Similarly, as in other fields, the development of methods and datasets for automated animal re-identification has been influenced by the progress in machine learning. Currently, many studies exist, although the differences in terms of their approach, prediction output, and evaluation methodologies result in several drawbacks.
Firstly, methods are usually inspired by trends in machine learning rather than being motivated by real-world reidentification scenarios. A prominent example is performing classification tasks on a closed-set, which is typical for benchmarking in deep learning but is, in general, not realistic in ecology, as new individuals are constantly being recruited to populations.
Second, many studies focus on a single dataset and develop species-specific methods evaluated on the given dataset rather than on a family of datasets [6, 10, 20, 25, 31, 52], making reproducibility, transferability, and generalization challenging.
Third, datasets are poorly curated and usually include unwanted training-to-test data leakage, which leads to inflated performance expectations.
All this leads to the repetition of poor practices both in dataset curation and method design. As such, much of the current research suffers from a lack of unification, which, we argue, constitutes an obstacle to further development, evaluation, and applications to real-world situations.
There are three primary approaches commonly used for wildlife re-identification – (i) local descriptors [9, 21, 43], (ii) deep descriptors [12, 16, 31, 34, 49], and (iii) speciesspecific methods [6, 10, 25, 29, 52].
Local-feature-based methods find unique keypoints and extract their local descriptors for matching. The matching is usually done on a database of known identities, i.e., for each given image sample, an identity with the highest number of descriptor matches is retrieved. The most significant benefit of these methods is their plug-and-play nature, without any need for fine-tuning, which makes them comparable in a zero-shot setting to large foundation models, such as CLIP [42] or DINOv2 [37], etc.
Even though approaches based on SIFT, SURF, or ORB descriptors exhibit limitations in scaling efficiently to larger datasets and their performance, all available software products, e.g., WildID [11], HotSpotter [15], and I 3S, are based on local-feature-based methods. Naturally, even with such limitations, those systems are popular among ecological researchers without a comprehensive technical background and find a wide range of applications, most likely due to their intuitive graphical user interfaces (GUIs).

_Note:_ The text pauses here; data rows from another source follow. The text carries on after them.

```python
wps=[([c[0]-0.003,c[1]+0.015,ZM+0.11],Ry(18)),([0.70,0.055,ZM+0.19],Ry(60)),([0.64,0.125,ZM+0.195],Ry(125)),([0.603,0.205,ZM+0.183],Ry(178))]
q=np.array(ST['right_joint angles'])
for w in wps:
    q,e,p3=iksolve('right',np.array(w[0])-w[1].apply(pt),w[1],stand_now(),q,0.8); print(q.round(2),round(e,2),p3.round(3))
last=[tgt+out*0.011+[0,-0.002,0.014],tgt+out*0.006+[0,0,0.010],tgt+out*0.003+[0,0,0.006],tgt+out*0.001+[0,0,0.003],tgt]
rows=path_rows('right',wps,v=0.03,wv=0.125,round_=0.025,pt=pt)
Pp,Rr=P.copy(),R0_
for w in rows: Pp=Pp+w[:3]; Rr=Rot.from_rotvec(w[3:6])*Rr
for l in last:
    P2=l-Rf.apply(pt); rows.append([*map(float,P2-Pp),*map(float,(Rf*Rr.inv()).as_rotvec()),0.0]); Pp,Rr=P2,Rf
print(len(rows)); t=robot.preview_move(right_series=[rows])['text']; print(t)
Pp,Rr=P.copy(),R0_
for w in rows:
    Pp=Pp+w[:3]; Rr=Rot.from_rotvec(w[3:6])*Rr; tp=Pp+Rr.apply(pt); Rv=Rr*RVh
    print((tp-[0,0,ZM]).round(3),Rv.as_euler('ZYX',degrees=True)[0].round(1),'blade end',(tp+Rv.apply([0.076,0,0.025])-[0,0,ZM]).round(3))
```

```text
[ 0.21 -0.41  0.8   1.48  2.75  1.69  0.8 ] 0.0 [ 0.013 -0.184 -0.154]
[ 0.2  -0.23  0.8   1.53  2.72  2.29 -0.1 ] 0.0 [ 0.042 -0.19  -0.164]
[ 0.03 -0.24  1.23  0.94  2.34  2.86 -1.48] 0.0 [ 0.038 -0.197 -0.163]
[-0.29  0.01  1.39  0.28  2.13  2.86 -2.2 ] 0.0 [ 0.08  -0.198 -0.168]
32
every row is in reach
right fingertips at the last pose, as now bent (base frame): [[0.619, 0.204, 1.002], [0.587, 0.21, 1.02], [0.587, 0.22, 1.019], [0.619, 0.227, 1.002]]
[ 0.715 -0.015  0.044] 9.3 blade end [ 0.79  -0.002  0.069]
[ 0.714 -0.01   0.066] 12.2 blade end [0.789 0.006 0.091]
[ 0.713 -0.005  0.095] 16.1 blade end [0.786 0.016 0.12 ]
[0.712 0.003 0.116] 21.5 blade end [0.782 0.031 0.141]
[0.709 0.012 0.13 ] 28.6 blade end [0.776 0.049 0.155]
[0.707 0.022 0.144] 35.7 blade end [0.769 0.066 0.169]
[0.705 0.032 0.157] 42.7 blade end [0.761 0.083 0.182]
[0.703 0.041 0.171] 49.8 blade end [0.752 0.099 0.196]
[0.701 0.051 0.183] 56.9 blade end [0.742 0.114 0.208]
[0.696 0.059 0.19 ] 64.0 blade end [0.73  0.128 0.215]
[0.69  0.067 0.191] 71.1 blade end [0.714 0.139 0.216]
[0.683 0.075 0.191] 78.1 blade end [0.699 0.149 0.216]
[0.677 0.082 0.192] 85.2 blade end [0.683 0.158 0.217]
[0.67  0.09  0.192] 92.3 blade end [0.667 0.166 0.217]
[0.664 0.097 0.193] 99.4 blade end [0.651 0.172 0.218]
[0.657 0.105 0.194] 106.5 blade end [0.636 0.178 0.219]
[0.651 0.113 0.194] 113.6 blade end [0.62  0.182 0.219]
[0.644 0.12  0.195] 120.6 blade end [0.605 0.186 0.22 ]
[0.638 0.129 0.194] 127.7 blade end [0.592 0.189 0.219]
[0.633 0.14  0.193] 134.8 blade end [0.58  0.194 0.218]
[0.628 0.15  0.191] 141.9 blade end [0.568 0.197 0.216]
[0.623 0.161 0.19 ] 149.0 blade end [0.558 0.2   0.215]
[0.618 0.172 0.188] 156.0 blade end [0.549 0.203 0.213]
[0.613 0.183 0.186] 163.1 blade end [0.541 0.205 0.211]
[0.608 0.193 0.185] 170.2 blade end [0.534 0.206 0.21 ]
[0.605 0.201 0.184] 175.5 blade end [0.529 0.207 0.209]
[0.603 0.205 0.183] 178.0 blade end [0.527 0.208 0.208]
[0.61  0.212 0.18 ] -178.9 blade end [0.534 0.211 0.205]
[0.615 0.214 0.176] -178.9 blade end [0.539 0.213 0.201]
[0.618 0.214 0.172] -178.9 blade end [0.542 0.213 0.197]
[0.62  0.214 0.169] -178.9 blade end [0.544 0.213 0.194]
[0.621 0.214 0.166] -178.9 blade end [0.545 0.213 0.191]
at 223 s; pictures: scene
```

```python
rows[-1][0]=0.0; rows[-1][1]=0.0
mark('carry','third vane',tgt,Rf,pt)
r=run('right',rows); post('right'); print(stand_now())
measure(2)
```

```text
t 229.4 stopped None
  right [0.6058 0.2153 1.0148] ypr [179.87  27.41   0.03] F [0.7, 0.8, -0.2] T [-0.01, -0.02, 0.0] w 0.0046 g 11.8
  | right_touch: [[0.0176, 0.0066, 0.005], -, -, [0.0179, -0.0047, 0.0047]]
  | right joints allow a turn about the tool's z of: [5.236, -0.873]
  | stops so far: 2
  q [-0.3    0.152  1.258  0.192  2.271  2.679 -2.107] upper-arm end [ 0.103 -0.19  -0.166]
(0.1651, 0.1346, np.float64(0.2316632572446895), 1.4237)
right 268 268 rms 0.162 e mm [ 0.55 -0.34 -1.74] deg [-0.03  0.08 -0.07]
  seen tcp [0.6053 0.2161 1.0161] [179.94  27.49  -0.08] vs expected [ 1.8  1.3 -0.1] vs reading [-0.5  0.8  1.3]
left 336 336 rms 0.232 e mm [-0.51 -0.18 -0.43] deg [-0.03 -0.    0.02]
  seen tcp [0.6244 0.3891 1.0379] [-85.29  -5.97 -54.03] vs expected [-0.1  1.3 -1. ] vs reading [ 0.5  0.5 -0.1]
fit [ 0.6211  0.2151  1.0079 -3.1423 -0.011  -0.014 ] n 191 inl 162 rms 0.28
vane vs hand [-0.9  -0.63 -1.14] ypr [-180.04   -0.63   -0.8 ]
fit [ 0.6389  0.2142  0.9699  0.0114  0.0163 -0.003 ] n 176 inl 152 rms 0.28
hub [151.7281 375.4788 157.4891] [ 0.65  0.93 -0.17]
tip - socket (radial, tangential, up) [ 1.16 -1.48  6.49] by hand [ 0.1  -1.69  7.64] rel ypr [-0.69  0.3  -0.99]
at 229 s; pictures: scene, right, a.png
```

Deep feature-based approaches are based on vector representation of the image learned through optimizing a deep neural network. Similarly, as in local feature-based methods, the resulting deep embedding vector (usually 1024 or 2048d) is matched with an identity database.
Applying deep learning to wildlife re-identification bears similarities with human or vehicle re-identification. Therefore, similar methods can be easily repurposed. However, it is important to note that deep learning requires fine-tuning models on the specific target domain, i.e., species, which makes the model’s performance dependent on a species it was fine-tuned for. Another approach is to use publicly available large-scale, foundational models pre-trained on large datasets (e.g., CLIP [42] and DINOv2 [37]). These models are primarily designed for general computer vision tasks. Therefore, they are not adapted nor tested for the nuances of wildlife re-identification, which heavily relies on fine-grained features.
Species-specific methods are tailored to an individual species or groups of closely related species, particularly those with visually distinct patterns. These methods typically focus on visual characteristics unique to the target species, restricting their applicability beyond the species they were developed for. Moreover, they often entail substantial manual preprocessing steps, such as extracting patches from regions of interest or accurately aligning compared images. For instance, one such approach involves employing Chamfer distance to measure the distance between greyscale patterns in polar bear whiskers [6]. Other examples include computing correlation between aligned patches derived from cheetah spots [29] or similarity between two images based on the count of matching pixels within newt patterns [20].